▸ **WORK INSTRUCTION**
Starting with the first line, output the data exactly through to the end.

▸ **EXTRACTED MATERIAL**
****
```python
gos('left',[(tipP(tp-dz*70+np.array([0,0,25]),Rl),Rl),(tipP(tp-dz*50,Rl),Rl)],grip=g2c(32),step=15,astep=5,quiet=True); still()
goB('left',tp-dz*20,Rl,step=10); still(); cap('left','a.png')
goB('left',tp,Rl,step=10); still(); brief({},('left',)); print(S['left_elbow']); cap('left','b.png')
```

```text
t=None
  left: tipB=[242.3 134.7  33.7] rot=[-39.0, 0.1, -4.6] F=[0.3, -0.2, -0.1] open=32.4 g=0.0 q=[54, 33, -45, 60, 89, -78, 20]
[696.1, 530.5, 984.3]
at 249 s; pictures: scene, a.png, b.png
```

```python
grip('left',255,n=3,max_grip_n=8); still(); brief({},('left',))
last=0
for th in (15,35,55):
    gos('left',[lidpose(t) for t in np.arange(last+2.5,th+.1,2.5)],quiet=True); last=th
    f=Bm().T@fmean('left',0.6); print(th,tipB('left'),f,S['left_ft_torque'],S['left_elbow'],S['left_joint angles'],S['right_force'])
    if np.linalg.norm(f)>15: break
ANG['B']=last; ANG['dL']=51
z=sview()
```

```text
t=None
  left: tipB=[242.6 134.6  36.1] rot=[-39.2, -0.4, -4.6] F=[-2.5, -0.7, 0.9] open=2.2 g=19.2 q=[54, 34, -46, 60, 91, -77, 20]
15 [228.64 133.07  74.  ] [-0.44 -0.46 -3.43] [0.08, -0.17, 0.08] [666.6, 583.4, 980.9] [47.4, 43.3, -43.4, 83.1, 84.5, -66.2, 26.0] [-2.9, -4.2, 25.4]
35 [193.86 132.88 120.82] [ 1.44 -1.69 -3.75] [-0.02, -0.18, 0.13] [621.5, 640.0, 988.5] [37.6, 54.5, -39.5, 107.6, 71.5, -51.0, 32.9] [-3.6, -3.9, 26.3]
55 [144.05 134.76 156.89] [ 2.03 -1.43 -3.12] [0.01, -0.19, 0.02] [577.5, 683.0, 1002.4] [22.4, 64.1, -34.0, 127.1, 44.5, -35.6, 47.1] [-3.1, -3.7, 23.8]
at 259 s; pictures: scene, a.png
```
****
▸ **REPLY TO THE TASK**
```python
gos('left',[(tipP(tp-dz*70+np.array([0,0,25]),Rl),Rl),(tipP(tp-dz*50,Rl),Rl)],grip=g2c(32),step=15,astep=5,quiet=True); still()
goB('left',tp-dz*20,Rl,step=10); still(); cap('left','a.png')
goB('left',tp,Rl,step=10); still(); brief({},('left',)); print(S['left_elbow']); cap('left','b.png')
```

```text
t=None
  left: tipB=[242.3 134.7  33.7] rot=[-39.0, 0.1, -4.6] F=[0.3, -0.2, -0.1] open=32.4 g=0.0 q=[54, 33, -45, 60, 89, -78, 20]
[696.1, 530.5, 984.3]
at 249 s; pictures: scene, a.png, b.png
```

```python
grip('left',255,n=3,max_grip_n=8); still(); brief({},('left',))
last=0
for th in (15,35,55):
    gos('left',[lidpose(t) for t in np.arange(last+2.5,th+.1,2.5)],quiet=True); last=th
    f=Bm().T@fmean('left',0.6); print(th,tipB('left'),f,S['left_ft_torque'],S['left_elbow'],S['left_joint angles'],S['right_force'])
    if np.linalg.norm(f)>15: break
ANG['B']=last; ANG['dL']=51
z=sview()
```

```text
t=None
  left: tipB=[242.6 134.6  36.1] rot=[-39.2, -0.4, -4.6] F=[-2.5, -0.7, 0.9] open=2.2 g=19.2 q=[54, 34, -46, 60, 91, -77, 20]
15 [228.64 133.07  74.  ] [-0.44 -0.46 -3.43] [0.08, -0.17, 0.08] [666.6, 583.4, 980.9] [47.4, 43.3, -43.4, 83.1, 84.5, -66.2, 26.0] [-2.9, -4.2, 25.4]
35 [193.86 132.88 120.82] [ 1.44 -1.69 -3.75] [-0.02, -0.18, 0.13] [621.5, 640.0, 988.5] [37.6, 54.5, -39.5, 107.6, 71.5, -51.0, 32.9] [-3.6, -3.9, 26.3]
55 [144.05 134.76 156.89] [ 2.03 -1.43 -3.12] [0.01, -0.19, 0.02] [577.5, 683.0, 1002.4] [22.4, 64.1, -34.0, 127.1, 44.5, -35.6, 47.1] [-3.1, -3.7, 23.8]
at 259 s; pictures: scene, a.png
```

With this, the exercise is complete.